Kate Halloran February 14, 2019

As part of an overhaul of the 510(k) medical device clearance process announced in November 2018, the FDA has released guidance for expanding its Abbreviated 510(k) Program, which clears medical devices for premarket approval that are “substantially equivalent” to existing devices, to include a new Safety and Performance Based Pathway for approval. The agency intends to change how device manufacturers can demonstrate that a new device is as safe and effective as the substantially equivalent device (known as the predicate device) through methods other than direct comparison testing.

Section 513 of the Federal Food, Drug, and Cosmetic Act provides an accelerated premarket approval process for medical devices that are substantially equivalent to one that is already approved, if the device “does not raise different questions of safety and effectiveness than the predicate device.” To modernize 510(k) clearance, the FDA issued a Medical Device Safety Action Plan last April that first identified the need to update the 510(k) program, which clears low and moderate risk devices that demonstrate a substantial equivalence to a predicate device. Eighty-two percent of devices cleared by the FDA in 2017 went through the 510(k) process.

The agency explained that it wants to ensure “that new devices are evaluated against advances in technology that can improve patient safety and performance” by removing older predicate devices and require that certain new devices “account for advances in technology or demonstrate that they meet more modern safety and performance criteria.”

Manufacturers use comparison testing of the newer device against the predicate to show that it is as safe and effective as the predicate. However, older predicate devices may not reflect advances in technology used in new devices, especially when internet-connected features are included in a new device. The agency is looking for ways to compare devices entering the market through 510(k) to newer devices and criteria.

Final agency guidance released on Feb. 1, 2019, addresses a new clearance pathway called the Safety and Performance Based Pathway. The pathway will be available under the Abbreviated 510(k) process, which can be used for a device when a guidance document exists, a special control has been established, or the FDA has recognized a relevant consensus standard. Traditional (any device) and Special (modifications to approved devices) processes also exist but will not include the new pathway.
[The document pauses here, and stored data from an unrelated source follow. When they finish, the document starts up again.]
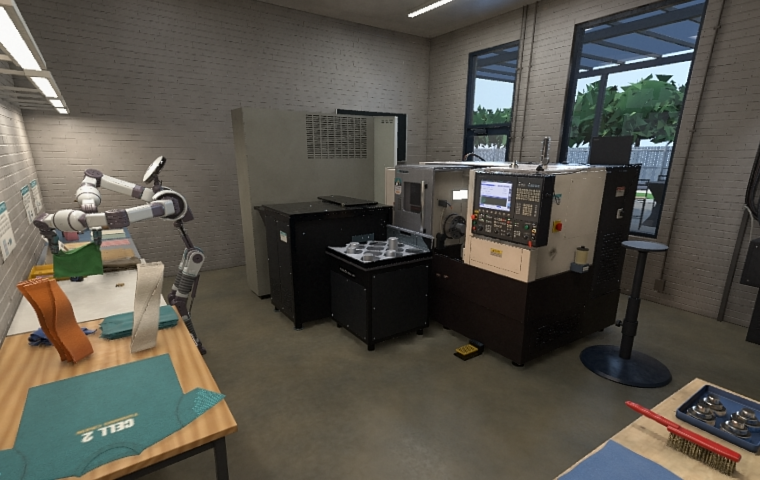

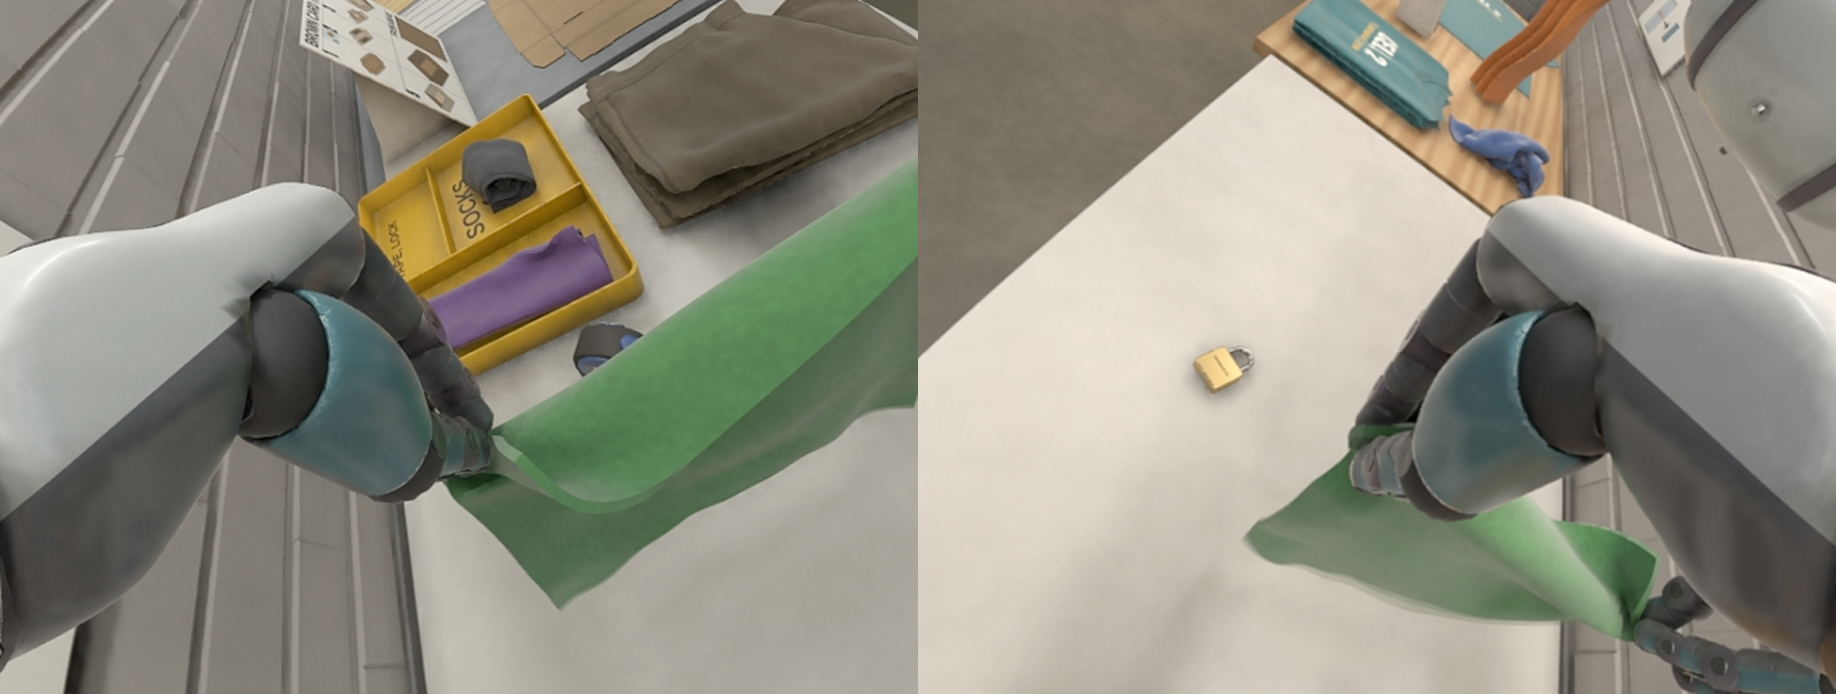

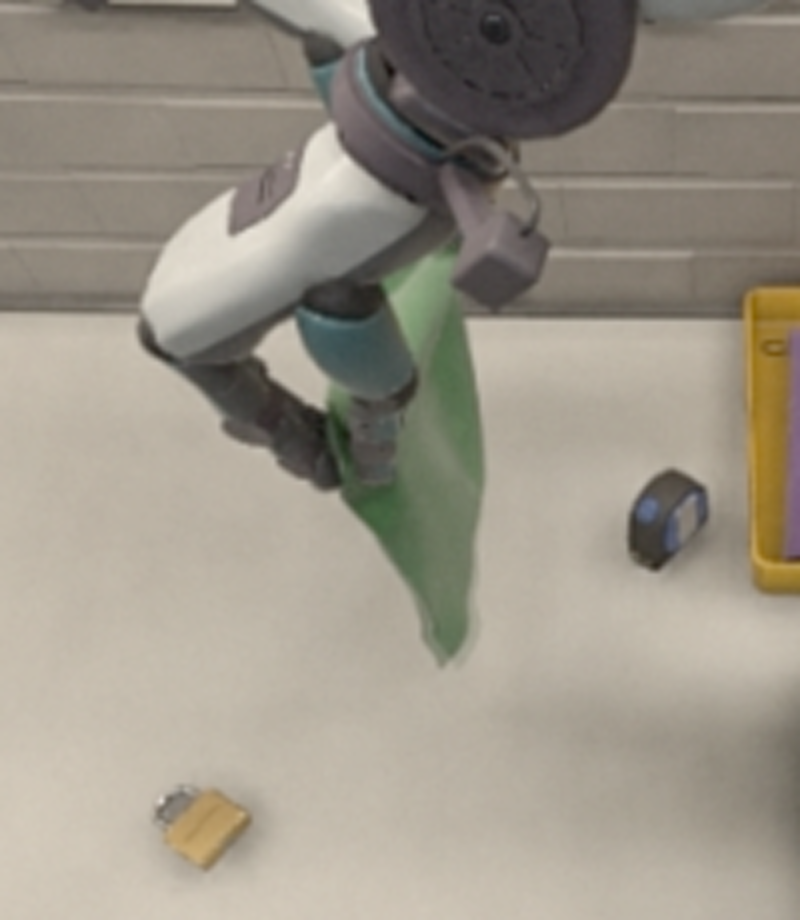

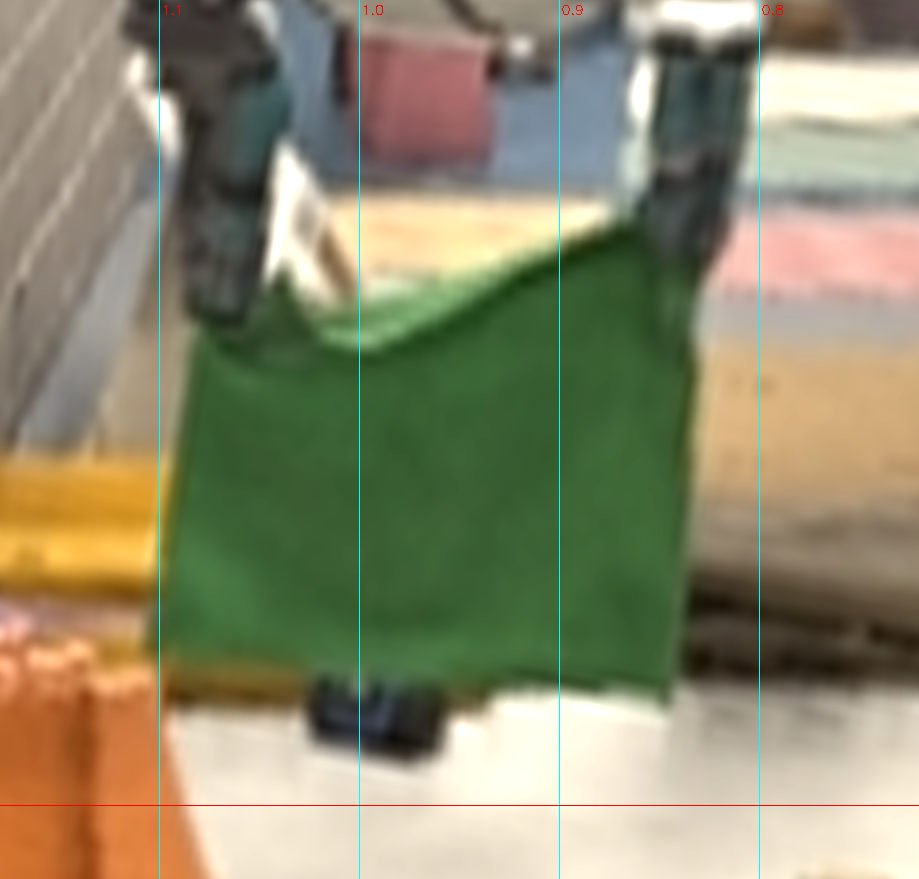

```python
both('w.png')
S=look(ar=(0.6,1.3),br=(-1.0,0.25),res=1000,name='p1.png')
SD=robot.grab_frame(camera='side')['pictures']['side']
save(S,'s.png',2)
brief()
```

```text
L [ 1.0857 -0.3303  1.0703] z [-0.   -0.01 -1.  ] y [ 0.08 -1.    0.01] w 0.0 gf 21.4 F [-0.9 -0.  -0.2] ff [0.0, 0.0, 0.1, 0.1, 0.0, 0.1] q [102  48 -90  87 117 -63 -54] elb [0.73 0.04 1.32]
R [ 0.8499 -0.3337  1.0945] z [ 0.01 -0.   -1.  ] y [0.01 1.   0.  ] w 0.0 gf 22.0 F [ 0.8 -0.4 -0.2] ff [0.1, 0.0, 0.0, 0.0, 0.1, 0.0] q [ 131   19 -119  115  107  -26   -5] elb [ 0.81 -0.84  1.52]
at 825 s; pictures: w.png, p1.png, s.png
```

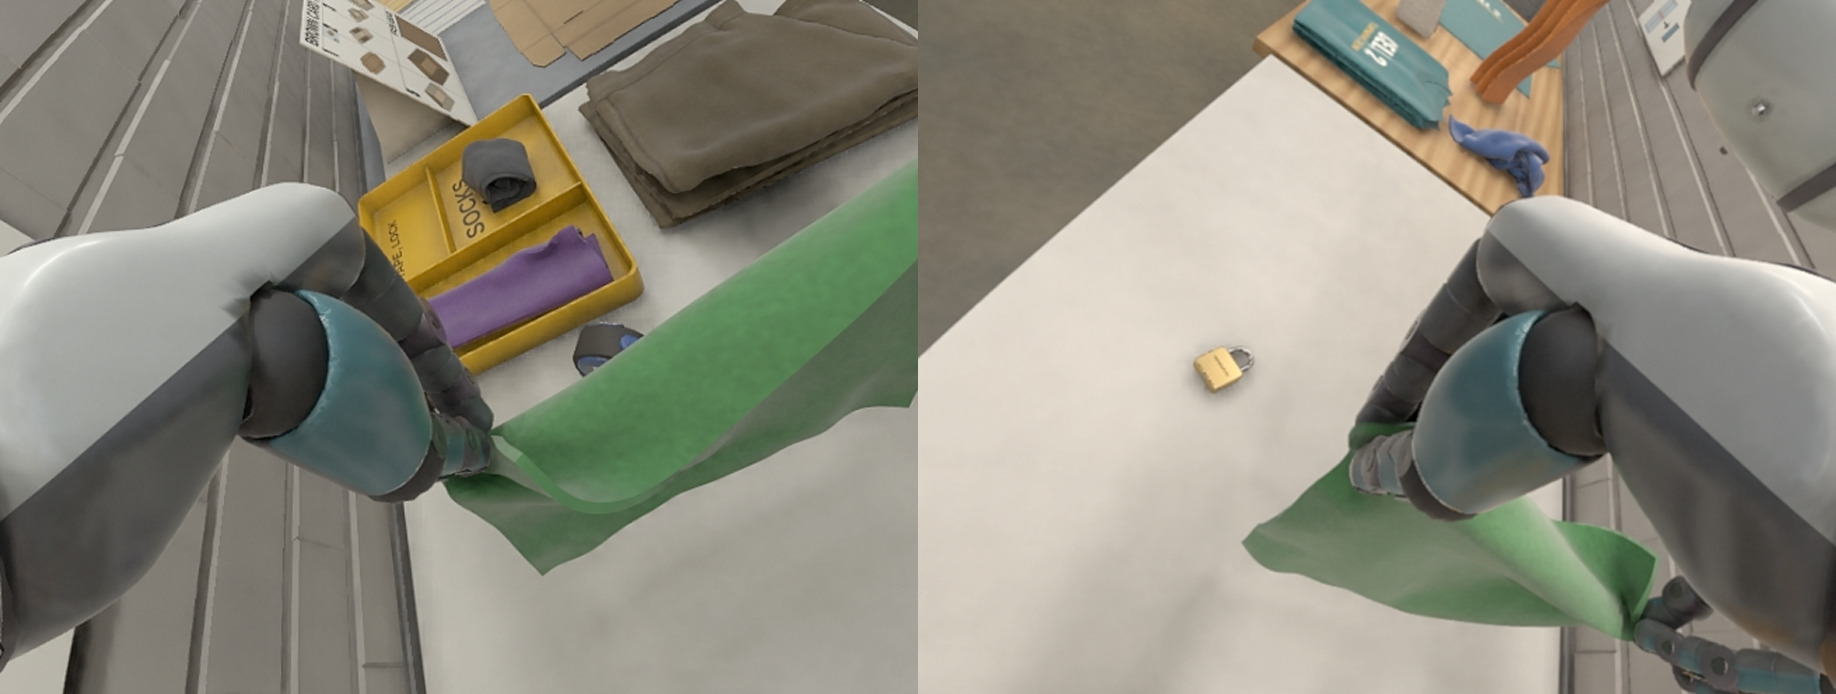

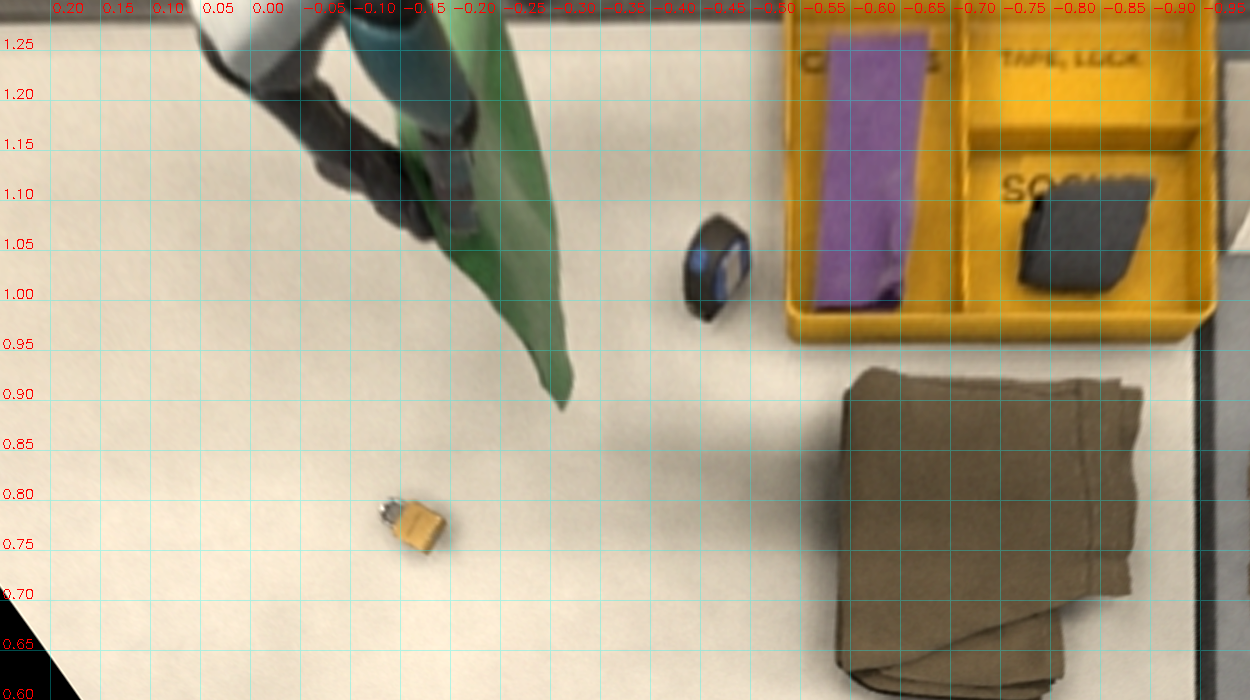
Under the current process, manufacturers demonstrate safety and effectiveness through direct comparison testing with the predicate device. The guidance seeks to expand this to allow testing that shows that the new device meets the performance level of the existing device or established performance criteria. These criteria could be defined in FDA guidance or other consensus-based standards, or the agency will develop specific performance criteria based on one or more existing devices of the same type.

The guidance explains that the use of performance criteria would be appropriate only if the new device does not raise different safety and effectiveness issues from the predicate device, the criteria are in line with one or more legally marketed devices of the same type, and the new device meets all performance criteria.

The agency will provide more information on which types of devices would be appropriate to submit through this pathway, along with the performance criteria for each device type through guidance documents. It will still require manufacturers to identify an existing predicate device for the substantial equivalence analysis, and the current method of direct comparison will remain available.

When following an FDA-recognized standard, manufacturers will need to submit a declaration of conformity. When following performance criteria established by the agency, manufacturers must submit a summary of the testing data as well. If performance criteria do not rely on existing FDA standards, that data also must include the testing methodology and protocol that was used.